October 16, 2024
BANGOR DAILY NEWS (BANGOR, MAINE

Woodcock returning, ice leaving as spring warms up

Out and About: A few minutes before beginning this column, I had my English pointer, “Dunc,” out for his morning run. In a strip of sumac sprawling between my house and Phil Johnson’s place, the busy pointer slowed and made one of those abrupt birdy checks. Simultaneously, a woodcock twittered skyward between us.

What a welcome sight that was. You can talk about robins returning and smelts running and ice getting gray, but there’s no surer sign of spring than a woodcock rising from a cover musty with the smells of old winter and early spring.

On a recent tour that started in the Sunkhaze Stream area of Milford, swung through a section of the Airline, and ended along the flooded flowages of Souadabscook Stream in Newburgh, I found fishermen few and far between. Needless to say, the water was high, roily, and often cluttered with ice.

Ken Goss, a Maine guide who makes his den in Otis, had an interesting opening-day story. He struck for the brooks boiling through the Airline country and was making tracks on a trail handy to Hopkins Pond when he noticed a movement ahead. Directly, a wild turkey stepped onto the trail.

“At first I couldn’t believe what I was seeing,” said Ken. “Then I heard something behind me and turned to see two more turkeys a short distance away. I’d say they were toms, they had dark shiny feathers, almost like a raven’s, and big birds, too. They didn’t seem nervous at all, they just walked off down the hill and into the woods.”

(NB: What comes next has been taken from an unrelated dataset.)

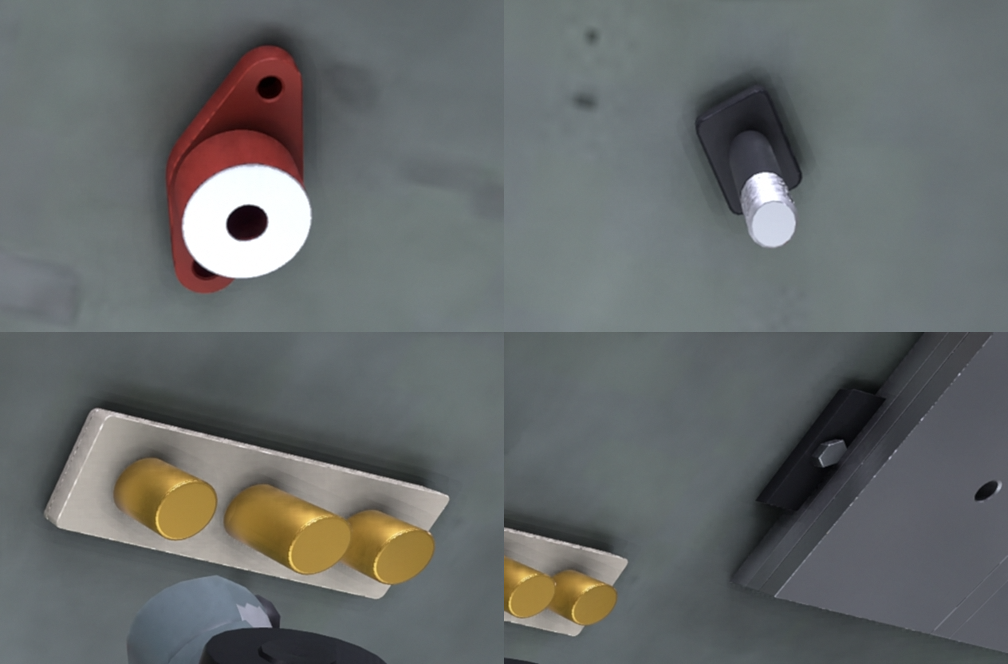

Ken couldn’t find an accommodating trout on his opening-day tour that also took him into the Spectacle and Rocky ponds territory and across the Airline to King and Rift ponds. He said the thoroughfare between King and Rift was still iced in. It takes a little time – and warm weather.

Warden Bob Brown of Grand Lake Stream didn’t work that popular landlocked salmon water on opening day. Instead, he patrolled Monroe Pond, a popular early trout pool located in Township 43. Bob said there were only patches of water open along the shores, which drop off quickly. But, he reported, the fishermen he checked had their limits of two trout each “and they were beauties, too.” It’s hard to figure, isn’t it? Some waters have to warm up before they produce fish, yet others will give up limits as soon as a sheet of ice splits a seam.

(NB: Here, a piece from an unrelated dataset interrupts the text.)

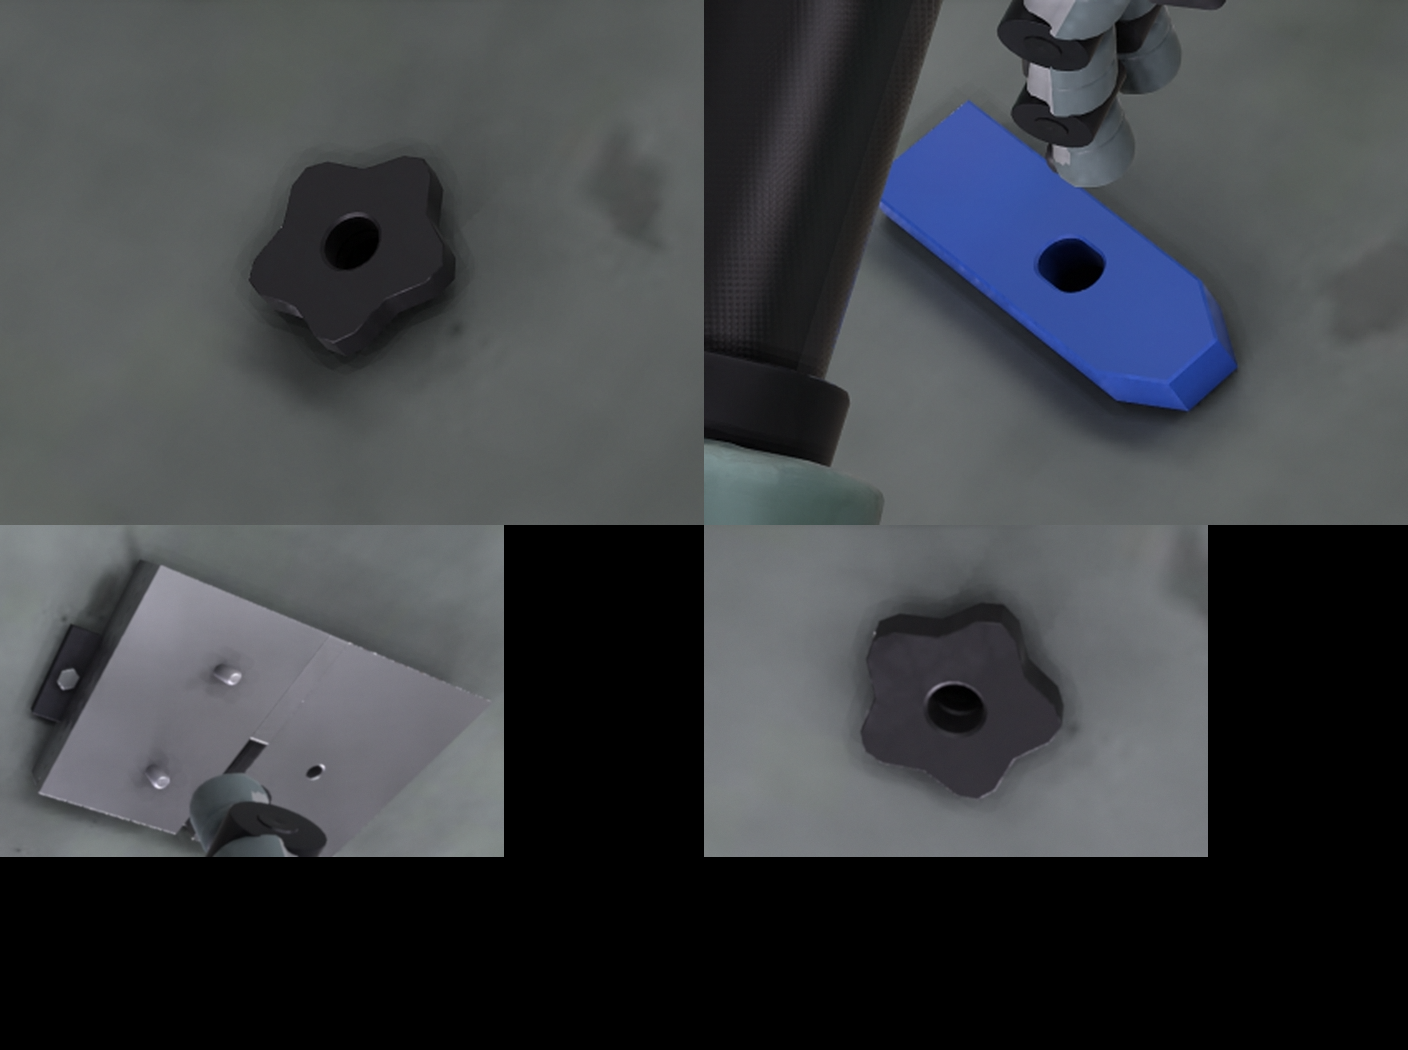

Bob Gagner, the head guide at the Pine Tree Store in Grand Lake Stream, said there were 28 fishermen in the stream’s “Dam Pool” when he pulled on his waders at 5:30 a.m. of opening day. A short distance downstream, four cars were parked at the “Hatchery Pool.”

Bob, who I fished with last spring, said some of the salmon addicts began flailing the water as soon as the second hands of their watches swept past midnight. From what I gathered, few fly rods were bent to their tasks on opening day at Grand Lake Stream; but, as you know, that can change in one cast. Keep fishin’.

Once the association is established, one of its first challenges will be the matter of a fish-passage facility at the Bangor Hydro-Electric Co. dam in Ellsworth. Perhaps you know A fish trap for collecting Atlantic salmon broodstock was constructed at the dam in 1974. Although Bangor Hydro contributed to the trap’s construction, it was built as a Federal Aid anadromous fish restoration project and is owned by the ASRSC. An employee of the city of Ellsworth currently transports alewives from the trap to upstream spawning areas.

When the Ellsworth dam was relicensed by the FERC in 1987, one of its requirements was construction of a fishway. Obviously, that requirement hasn’t been met. Accordingly, Gordon Beckett, supervisor of New England Field Offices for the U.S. Dept. of the Interior, wrote in a recent letter to Bangor Hydro Director of Environmental Services Kathleen Billings: “…There is a lengthy record documenting the need for permanent fish passage facilities at the Ellsworth project. Current fishery management objectives still call for the building of fishways at the project dams.

“The use of trap-and-transport on a permanent basis is not a reasonable alternative to the construction of fish passage facilities. Plans for modification of the Graham Lake Dam (the Bangor Hydro-owned dam located at the outlet of Graham lake) should be integrated with those for building a new fishway so that the work can be accomplished concurrently. There is no reason to modify agency prescriptions for permanent fish-passage facilities at the Ellsworth project, other than to accelerate the construction schedule for a fishway at Graham Lake Dam.”

My understanding is that Dept. of the Interior laws requiring fishways in dams were written in 1920. Obviously, those laws have been circumvented or ignored for a long time. Fortunately, that time has passed.

If you have an interest in Atlantic salmon restoration and the Union River in particular, by all means attend tonight’s meeting in Ellsworth. The directors of the new association also will cast around for an official title. Any ideas?